Peers: Peer evaluations are one of the most reliable sources of appraisal data. Why? First, peers are close to the action. Daily interactions provide them with a comprehensive view of an employee’s job performance. Second, using peers as raters results in a number of independent judgments. A boss can offer only a single but peers can provide multiple appraisals. And the average of several ratings is often more reliable than a single evaluation. On the downside, peer evaluations can suffer from co-workers’ unwillingness to evaluate one another and from biases based on friendship or animosity.

Self-evaluation: Having employees evaluate their own performance is consistent with values such as self-management and empowerment. Self-evaluations get high marks from employees themselves; they tend to lessen employees’ defensiveness about the appraisal process; and they make excellent vehicles for stimulating job performance discussions between employees and their superiors. However, as you might guess, they suffer from over inflated assessment and self-serving bias. Moreover, self-evaluations are often low in agreement with superiors’ ratings. Because of these serious drawbacks, self-evaluations are probably better suited to developmental uses than evaluative purposes.

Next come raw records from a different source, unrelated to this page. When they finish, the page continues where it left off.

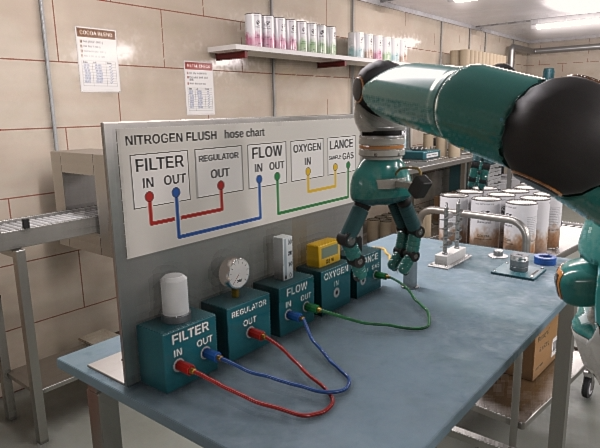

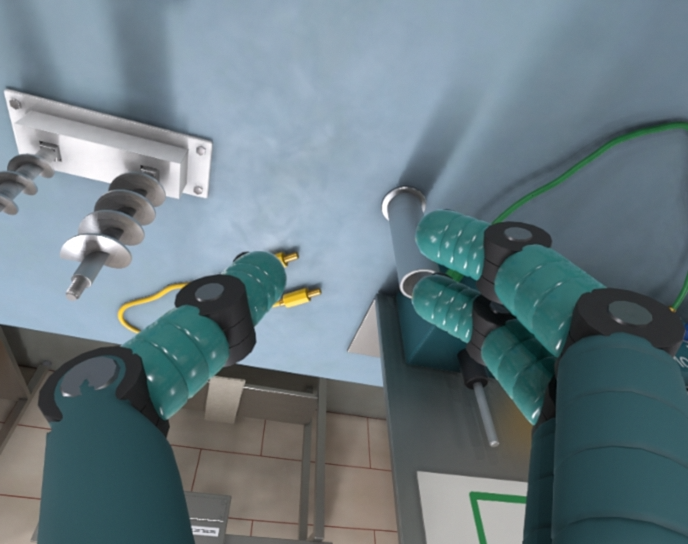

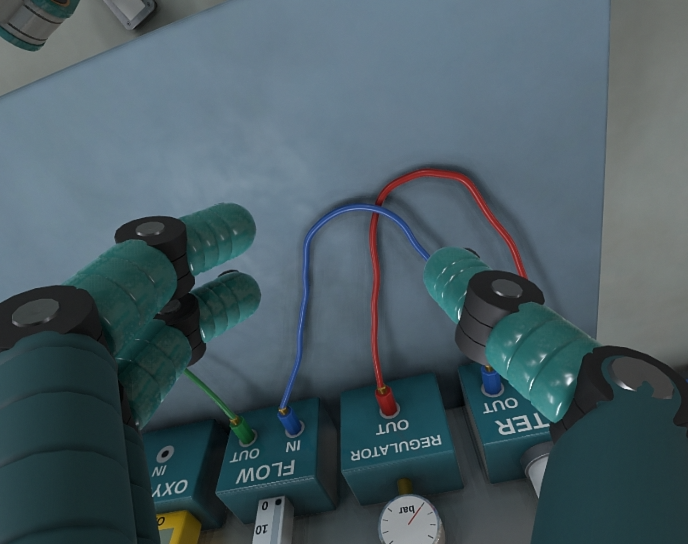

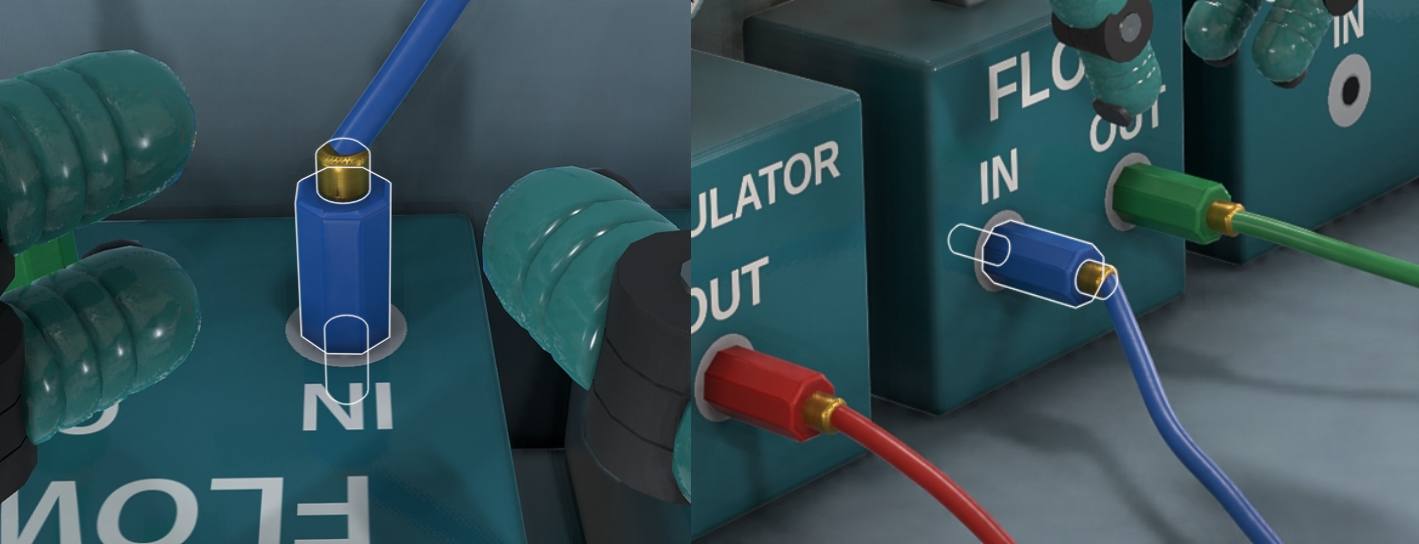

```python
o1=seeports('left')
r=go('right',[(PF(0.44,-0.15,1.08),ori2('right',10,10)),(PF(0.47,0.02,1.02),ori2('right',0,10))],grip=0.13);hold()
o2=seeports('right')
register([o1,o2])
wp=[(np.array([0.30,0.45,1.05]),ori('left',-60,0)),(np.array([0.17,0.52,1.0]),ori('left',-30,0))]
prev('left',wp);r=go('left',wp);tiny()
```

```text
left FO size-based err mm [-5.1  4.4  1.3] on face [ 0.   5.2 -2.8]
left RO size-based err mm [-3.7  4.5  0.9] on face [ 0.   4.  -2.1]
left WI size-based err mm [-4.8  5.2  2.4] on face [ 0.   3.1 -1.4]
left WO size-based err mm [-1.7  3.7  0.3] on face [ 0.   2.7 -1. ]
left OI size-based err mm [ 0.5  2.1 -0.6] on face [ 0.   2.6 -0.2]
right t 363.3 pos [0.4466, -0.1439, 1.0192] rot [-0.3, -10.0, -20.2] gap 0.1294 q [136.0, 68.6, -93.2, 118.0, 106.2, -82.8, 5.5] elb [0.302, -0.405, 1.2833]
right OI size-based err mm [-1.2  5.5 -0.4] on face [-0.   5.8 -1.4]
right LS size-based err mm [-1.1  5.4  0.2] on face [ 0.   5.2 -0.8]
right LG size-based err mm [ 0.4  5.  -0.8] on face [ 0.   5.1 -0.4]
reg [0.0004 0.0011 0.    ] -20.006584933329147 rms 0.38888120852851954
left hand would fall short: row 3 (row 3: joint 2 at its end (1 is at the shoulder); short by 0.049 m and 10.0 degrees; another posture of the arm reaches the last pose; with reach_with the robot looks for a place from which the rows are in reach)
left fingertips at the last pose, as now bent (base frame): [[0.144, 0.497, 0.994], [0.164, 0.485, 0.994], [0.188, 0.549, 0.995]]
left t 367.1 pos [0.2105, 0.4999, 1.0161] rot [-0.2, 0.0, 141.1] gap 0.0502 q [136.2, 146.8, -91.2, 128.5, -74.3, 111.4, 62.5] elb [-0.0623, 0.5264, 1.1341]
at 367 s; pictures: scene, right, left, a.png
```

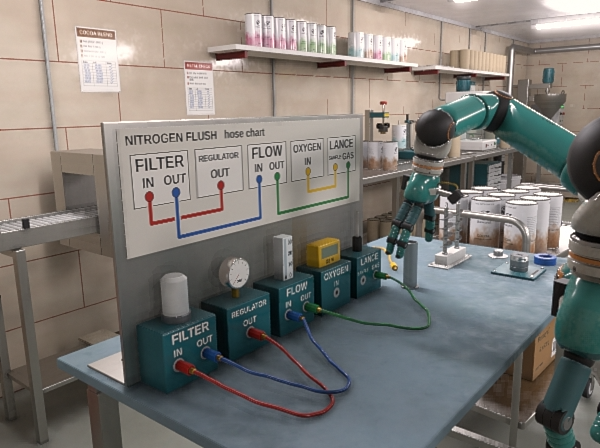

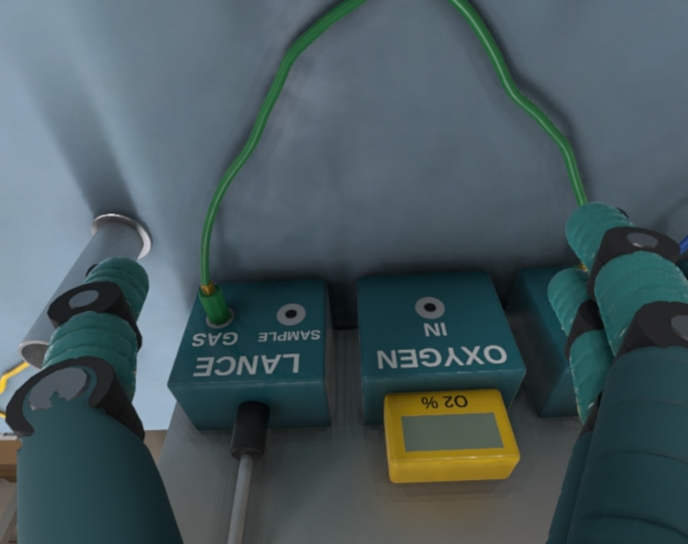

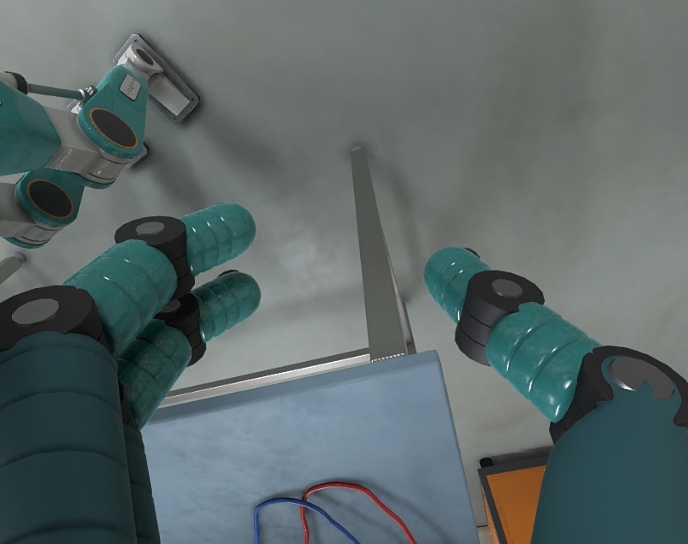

Immediate subordinates: A fourth judgment source is an employee’s immediate subordinates. For instance, XYZ Industries, a maker of in-store to computer systems, uses this form of appraisal. The company’s president says it’s consistent with the firm’s core values of honesty, openness, and employee empowerment. Immediate subordinates’ evaluations can provide accurate and detailed in formation about a manager’s behaviour because the evaluators typically have frequent contact with the evaluate. The obvious problem with this form of rating is fear of reprisal from bosses given unfavorable evaluations. Therefore, respondent anonymity is crucial if these evaluations are to be accurate.

360-Degree evaluations: The latest approach to performance evaluation is the use of 360-degree evaluations. It provides for performance feedback from the full circle of daily contacts that an employee might have, ranging from mailroom personnel to customers to bosses to peers. The number of appraisals can be as few as three or four evaluations or as many as 25; with most organizations collecting five to ten per employee.